While less pronounced than in previous quarters, a discernible shift within banks’ exposures to emerging markets into somewhat safer credits continued in the fourth quarter. This shift was reflected in a fall in the share of claims on Latin America as well as a rise in the share of claims on the public sector in certain regions. These trends in bank flows accompanied an increased reliance on debt securities issuance by emerging market borrowers.
An expansion in deposits placed with BIS reporting banks outpaced a rise in lending, resulting in an overall net outflow from emerging market economies. Increased deposits contributed to net outflows from the Asia-Pacific region, Latin America and the Middle East and Africa, while growth in bank claims on emerging Europe led to a net inflow to that region.
Special features
The price impact of rating announcements
To assess the default risk of corporate bonds, investors rely on credit ratings as well as on other forms of information. Marian Micu, Eli Remolona and Philip Wooldridge of the BIS gauge the additional information contained in ratings by analysing the price impact of various types of rating announcements, including “reviews”, “credit watches”, “outlooks” and actual rating changes. Exploiting data from the relatively liquid credit default swap market, they conclude that credit ratings do convey additional information to market participants. Even announcements that are anticipated by earlier movements in spreads seem to provide relevant information.
Asian local currency bond markets
Guorong Jiang and Robert McCauley of the BIS analyse the liquidity and recent performance of local currency bond markets in Asia. They find that liquidity conditions vary substantially across economies. Market size and larger individual issues work for liquidity, while a concentration of holdings among buy-and-hold investors works against it. The authors argue that liquidity would improve with measures to consolidate different segments of the markets into fewer public issuers as well as into fewer but larger individual issues. Efforts to develop hedging markets and to broaden the investor base would also help. They also find that returns on higher-yielding instruments have enabled local currency bonds to outperform US Treasuries in aggregate. Such performance suggests that Asian local currency bonds might serve as a distinct asset class notwithstanding the close relationship of Asian currencies to the US dollar.

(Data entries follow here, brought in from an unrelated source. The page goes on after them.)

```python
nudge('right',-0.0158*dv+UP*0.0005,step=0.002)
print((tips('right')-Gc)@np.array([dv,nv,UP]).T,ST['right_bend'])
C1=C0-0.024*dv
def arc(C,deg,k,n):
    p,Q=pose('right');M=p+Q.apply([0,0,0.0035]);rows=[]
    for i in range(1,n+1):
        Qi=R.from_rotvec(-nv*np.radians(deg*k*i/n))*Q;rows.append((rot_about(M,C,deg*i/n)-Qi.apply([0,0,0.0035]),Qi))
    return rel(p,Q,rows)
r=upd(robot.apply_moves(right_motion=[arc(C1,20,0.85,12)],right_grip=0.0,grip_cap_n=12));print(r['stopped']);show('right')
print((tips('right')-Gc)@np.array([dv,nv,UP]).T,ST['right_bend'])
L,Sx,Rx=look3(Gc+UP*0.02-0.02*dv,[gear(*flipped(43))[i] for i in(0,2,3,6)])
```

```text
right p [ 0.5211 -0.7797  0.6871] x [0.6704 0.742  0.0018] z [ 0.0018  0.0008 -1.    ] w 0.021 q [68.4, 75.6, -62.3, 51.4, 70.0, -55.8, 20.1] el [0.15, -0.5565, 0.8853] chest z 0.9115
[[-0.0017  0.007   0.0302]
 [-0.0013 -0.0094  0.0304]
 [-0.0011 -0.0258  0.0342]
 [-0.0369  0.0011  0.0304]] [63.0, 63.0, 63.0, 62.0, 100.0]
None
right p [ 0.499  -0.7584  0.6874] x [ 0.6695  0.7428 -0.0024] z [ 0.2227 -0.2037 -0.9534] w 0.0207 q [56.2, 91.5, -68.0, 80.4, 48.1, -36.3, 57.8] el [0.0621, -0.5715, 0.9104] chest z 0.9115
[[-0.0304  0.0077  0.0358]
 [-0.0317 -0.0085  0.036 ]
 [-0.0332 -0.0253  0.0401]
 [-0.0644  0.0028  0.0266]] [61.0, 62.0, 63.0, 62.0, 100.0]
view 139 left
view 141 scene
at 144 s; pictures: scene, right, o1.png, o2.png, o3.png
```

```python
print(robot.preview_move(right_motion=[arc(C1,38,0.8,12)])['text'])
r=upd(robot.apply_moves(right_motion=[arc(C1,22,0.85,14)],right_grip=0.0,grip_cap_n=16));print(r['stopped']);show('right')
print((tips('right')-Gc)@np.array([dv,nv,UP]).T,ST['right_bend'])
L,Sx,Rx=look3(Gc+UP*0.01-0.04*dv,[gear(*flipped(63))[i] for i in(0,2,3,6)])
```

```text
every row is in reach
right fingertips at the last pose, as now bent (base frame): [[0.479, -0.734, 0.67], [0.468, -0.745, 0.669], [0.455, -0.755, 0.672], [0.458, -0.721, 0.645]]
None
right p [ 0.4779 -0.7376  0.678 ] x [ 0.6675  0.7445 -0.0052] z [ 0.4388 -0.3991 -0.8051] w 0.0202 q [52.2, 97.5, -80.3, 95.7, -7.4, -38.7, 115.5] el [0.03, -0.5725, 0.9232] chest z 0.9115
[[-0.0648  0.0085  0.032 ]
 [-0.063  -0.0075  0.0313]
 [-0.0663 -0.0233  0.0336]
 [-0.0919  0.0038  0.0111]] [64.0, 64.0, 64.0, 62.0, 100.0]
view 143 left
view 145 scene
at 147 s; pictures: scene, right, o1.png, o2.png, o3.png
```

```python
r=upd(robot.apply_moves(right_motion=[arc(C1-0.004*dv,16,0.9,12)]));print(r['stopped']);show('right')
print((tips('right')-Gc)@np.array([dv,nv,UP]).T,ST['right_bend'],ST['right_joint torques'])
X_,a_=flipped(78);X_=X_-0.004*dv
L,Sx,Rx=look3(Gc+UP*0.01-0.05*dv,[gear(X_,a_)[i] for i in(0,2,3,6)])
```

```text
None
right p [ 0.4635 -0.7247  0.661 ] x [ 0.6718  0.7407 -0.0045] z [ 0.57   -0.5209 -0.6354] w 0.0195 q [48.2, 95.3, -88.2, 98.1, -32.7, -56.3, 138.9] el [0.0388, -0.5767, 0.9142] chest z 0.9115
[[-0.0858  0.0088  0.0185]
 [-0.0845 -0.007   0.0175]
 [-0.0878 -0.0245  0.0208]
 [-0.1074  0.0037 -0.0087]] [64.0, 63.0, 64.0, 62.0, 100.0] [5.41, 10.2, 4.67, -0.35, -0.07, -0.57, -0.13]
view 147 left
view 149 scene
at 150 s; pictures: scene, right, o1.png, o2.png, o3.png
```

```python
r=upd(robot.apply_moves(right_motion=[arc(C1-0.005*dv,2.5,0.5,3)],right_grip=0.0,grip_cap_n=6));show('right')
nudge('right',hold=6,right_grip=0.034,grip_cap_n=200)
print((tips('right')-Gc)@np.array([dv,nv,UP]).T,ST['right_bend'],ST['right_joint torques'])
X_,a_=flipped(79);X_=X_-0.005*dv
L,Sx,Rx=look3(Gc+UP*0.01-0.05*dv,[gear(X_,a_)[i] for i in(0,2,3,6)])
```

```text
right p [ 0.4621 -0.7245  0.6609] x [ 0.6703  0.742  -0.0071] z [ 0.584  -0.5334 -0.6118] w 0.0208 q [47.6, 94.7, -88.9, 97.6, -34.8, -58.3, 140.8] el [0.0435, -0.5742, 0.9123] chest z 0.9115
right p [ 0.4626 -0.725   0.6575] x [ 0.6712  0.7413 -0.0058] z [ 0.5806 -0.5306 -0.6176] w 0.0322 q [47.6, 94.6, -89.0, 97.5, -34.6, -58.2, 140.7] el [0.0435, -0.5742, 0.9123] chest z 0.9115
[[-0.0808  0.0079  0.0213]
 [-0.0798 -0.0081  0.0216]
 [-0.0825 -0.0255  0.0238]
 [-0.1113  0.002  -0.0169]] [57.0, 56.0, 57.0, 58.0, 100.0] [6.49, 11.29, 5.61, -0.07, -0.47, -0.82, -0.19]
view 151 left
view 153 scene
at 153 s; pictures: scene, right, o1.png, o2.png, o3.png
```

Non-deliverable forwards in Asia
Active non-deliverable forward (NDF) markets exist for six Asian currencies. Guonan Ma, Corrinne Ho and Robert McCauley of the BIS present an overview of these six markets. They find that aggregate turnover in Asian NDFs has risen, particularly in the renminbi, so that these contracts now represent the bulk of global NDF trading. The Asian NDF rates are typically more volatile than the corresponding spot rates. They also tend to correlate more positively with each other than do their spot counterparts, and respond similarly to movements in the forward rates of major currencies. The authors also find a tendency for wide interest rate differentials between onshore rates and the offshore rates implied by NDFs, suggesting effective segmentation between the onshore and offshore markets.